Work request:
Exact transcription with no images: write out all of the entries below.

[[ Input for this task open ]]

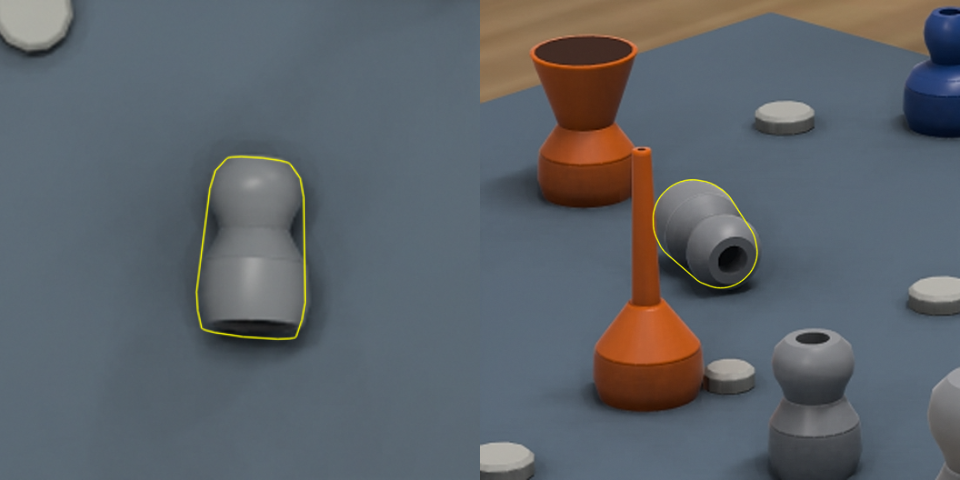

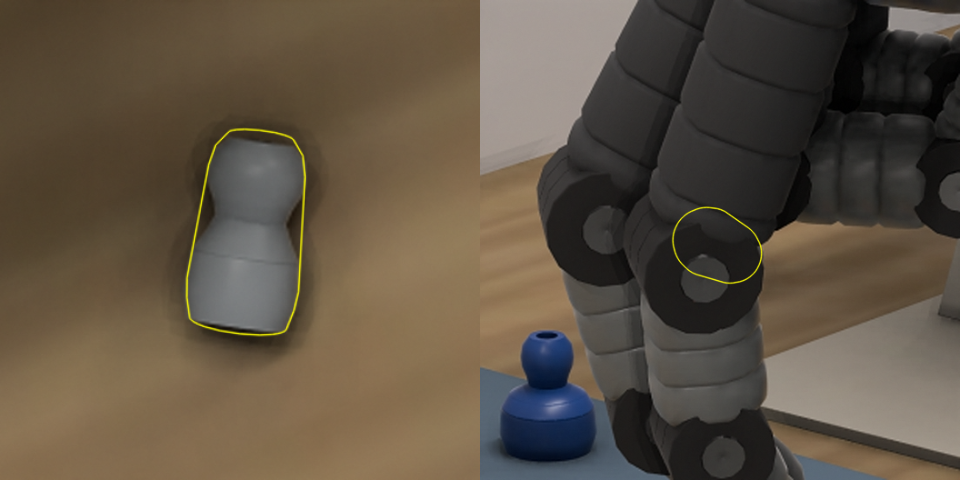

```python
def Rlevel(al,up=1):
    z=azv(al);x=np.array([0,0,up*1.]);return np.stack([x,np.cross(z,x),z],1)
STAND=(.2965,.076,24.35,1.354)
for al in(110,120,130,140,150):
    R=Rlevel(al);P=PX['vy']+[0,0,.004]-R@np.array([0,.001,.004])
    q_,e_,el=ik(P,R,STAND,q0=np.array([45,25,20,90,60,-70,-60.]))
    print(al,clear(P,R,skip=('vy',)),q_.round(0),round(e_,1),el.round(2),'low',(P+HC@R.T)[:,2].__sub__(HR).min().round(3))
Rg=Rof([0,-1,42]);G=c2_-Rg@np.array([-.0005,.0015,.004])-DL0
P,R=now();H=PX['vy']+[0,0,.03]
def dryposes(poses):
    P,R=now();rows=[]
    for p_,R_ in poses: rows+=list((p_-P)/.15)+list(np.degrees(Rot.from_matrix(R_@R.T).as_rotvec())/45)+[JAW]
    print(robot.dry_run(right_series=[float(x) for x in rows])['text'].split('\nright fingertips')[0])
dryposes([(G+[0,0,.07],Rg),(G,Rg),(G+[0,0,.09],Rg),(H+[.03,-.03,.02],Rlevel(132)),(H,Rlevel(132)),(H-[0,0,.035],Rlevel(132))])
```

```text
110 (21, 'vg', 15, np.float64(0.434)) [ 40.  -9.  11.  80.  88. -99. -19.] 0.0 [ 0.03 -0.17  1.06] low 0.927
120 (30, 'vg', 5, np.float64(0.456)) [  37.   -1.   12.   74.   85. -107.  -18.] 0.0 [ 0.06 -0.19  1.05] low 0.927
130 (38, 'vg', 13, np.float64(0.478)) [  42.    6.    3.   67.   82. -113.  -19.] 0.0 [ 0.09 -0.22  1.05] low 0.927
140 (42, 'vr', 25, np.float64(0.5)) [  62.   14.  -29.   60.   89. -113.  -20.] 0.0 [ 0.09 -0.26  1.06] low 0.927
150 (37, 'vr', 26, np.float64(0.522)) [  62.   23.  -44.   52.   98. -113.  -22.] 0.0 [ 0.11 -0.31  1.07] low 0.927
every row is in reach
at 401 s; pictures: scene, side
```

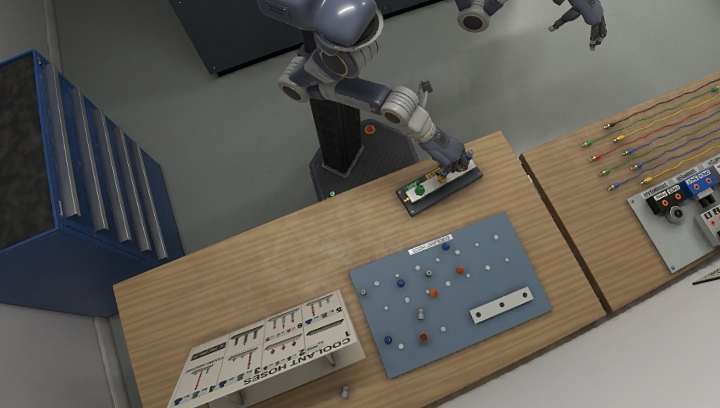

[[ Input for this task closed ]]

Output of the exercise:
```python
def Rlevel(al,up=1):
    z=azv(al);x=np.array([0,0,up*1.]);return np.stack([x,np.cross(z,x),z],1)
STAND=(.2965,.076,24.35,1.354)
for al in(110,120,130,140,150):
    R=Rlevel(al);P=PX['vy']+[0,0,.004]-R@np.array([0,.001,.004])
    q_,e_,el=ik(P,R,STAND,q0=np.array([45,25,20,90,60,-70,-60.]))
    print(al,clear(P,R,skip=('vy',)),q_.round(0),round(e_,1),el.round(2),'low',(P+HC@R.T)[:,2].__sub__(HR).min().round(3))
Rg=Rof([0,-1,42]);G=c2_-Rg@np.array([-.0005,.0015,.004])-DL0
P,R=now();H=PX['vy']+[0,0,.03]
def dryposes(poses):
    P,R=now();rows=[]
    for p_,R_ in poses: rows+=list((p_-P)/.15)+list(np.degrees(Rot.from_matrix(R_@R.T).as_rotvec())/45)+[JAW]
    print(robot.dry_run(right_series=[float(x) for x in rows])['text'].split('\nright fingertips')[0])
dryposes([(G+[0,0,.07],Rg),(G,Rg),(G+[0,0,.09],Rg),(H+[.03,-.03,.02],Rlevel(132)),(H,Rlevel(132)),(H-[0,0,.035],Rlevel(132))])
```

```text
110 (21, 'vg', 15, np.float64(0.434)) [ 40.  -9.  11.  80.  88. -99. -19.] 0.0 [ 0.03 -0.17  1.06] low 0.927
120 (30, 'vg', 5, np.float64(0.456)) [  37.   -1.   12.   74.   85. -107.  -18.] 0.0 [ 0.06 -0.19  1.05] low 0.927
130 (38, 'vg', 13, np.float64(0.478)) [  42.    6.    3.   67.   82. -113.  -19.] 0.0 [ 0.09 -0.22  1.05] low 0.927
140 (42, 'vr', 25, np.float64(0.5)) [  62.   14.  -29.   60.   89. -113.  -20.] 0.0 [ 0.09 -0.26  1.06] low 0.927
150 (37, 'vr', 26, np.float64(0.522)) [  62.   23.  -44.   52.   98. -113.  -22.] 0.0 [ 0.11 -0.31  1.07] low 0.927
every row is in reach
at 401 s; pictures: scene, side
```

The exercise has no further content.